Macron agit aussi par tempérament. Il a beaucoup d'idées sur tout - le travail, la Grèce, l'Europe. Alors, il s'ébroue dans le jardin des autres, créant quelques problèmes de voisinage. Notamment avec le locataire du 6e étage de Bercy, Michel Sapin, quand il donne son avis sur la crise grecque, gérée par le ministre des Finances. "Il faut parfois calmer la fougue de la jeunesse", dit-on, en souriant, dans l'entourage de Sapin.

La loi pour la croissance et l'activité va servir son penchant. En principe, il travaille en étroite relation avec ses collègues et, au début de la discussion à l'Assemblée, ils sont tous là, sur le banc du gouvernement.

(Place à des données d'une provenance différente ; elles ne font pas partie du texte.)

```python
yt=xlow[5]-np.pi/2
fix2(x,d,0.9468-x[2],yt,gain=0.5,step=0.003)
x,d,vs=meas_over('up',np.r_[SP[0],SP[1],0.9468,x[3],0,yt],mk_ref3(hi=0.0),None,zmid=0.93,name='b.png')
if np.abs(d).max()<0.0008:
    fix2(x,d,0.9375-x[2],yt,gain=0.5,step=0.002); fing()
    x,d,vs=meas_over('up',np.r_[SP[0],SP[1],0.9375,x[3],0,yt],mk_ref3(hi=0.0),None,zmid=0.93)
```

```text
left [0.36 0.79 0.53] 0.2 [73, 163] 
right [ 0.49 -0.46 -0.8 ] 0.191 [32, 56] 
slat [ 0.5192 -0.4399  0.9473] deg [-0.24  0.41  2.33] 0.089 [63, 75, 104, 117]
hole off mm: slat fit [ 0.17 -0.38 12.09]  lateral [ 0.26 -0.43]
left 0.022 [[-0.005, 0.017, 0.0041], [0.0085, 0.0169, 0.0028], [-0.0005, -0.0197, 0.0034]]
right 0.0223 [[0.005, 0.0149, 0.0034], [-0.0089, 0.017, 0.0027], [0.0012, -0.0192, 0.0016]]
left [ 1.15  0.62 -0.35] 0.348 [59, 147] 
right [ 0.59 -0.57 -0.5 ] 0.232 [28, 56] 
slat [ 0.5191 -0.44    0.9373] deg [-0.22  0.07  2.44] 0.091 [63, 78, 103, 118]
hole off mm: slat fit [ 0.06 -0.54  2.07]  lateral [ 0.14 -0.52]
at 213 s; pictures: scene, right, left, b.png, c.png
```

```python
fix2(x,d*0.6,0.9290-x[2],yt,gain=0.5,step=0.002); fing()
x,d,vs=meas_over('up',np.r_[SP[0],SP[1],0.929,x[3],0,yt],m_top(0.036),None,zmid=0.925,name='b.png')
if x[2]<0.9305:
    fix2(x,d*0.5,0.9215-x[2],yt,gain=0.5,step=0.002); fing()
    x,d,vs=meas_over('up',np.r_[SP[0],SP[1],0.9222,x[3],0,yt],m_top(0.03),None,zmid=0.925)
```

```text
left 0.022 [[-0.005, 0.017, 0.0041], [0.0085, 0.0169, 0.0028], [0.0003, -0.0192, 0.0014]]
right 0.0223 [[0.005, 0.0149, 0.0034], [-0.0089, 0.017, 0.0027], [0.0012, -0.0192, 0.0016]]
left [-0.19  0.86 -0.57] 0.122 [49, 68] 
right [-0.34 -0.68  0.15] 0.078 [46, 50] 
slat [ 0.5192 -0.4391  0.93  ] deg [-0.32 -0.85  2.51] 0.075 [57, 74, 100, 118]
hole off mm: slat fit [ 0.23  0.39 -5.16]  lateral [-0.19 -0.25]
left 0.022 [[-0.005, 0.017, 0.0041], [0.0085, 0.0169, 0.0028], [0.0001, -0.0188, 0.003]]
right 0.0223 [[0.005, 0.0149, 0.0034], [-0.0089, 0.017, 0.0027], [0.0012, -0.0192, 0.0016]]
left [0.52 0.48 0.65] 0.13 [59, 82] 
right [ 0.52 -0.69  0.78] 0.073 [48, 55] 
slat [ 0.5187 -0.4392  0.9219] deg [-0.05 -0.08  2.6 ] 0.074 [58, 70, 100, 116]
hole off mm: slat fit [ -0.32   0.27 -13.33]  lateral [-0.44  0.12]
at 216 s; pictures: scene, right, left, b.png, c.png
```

Mais, dans les longues palabres qui suivent, il est seul à la manoeuvre. A quelques reprises, François Rebsamen doit rappeler qu'il est le ministre du Travail. Macron lui envoie alors des SMS désarmants: "Excuse-moi, ma poule", écrit-il à son aîné.

Si la franchise et la sympathie peuvent désamorcer certains conflits, elles laissent insensibles les syndicats et la gauche du PS. Parce que l'irruption de Macron sur le terrain social porte un message subliminal qui les inquiète: "Traditionnellement, les prud'hommes relèvent du ministère de la Justice, et le droit du travail, du ministère du même nom, analyse Denys Robiliard, député PS, rapporteur thématique de la loi Macron. Or laisser Bercy toucher au droit du travail, c'est donner à penser qu'on roule pour les patrons, alors que le ministère du Travail incarne la défense des salariés." Reste à Macron à démentir cet adage: "Dis-moi d'où tu viens, je te dirai pour qui tu parles."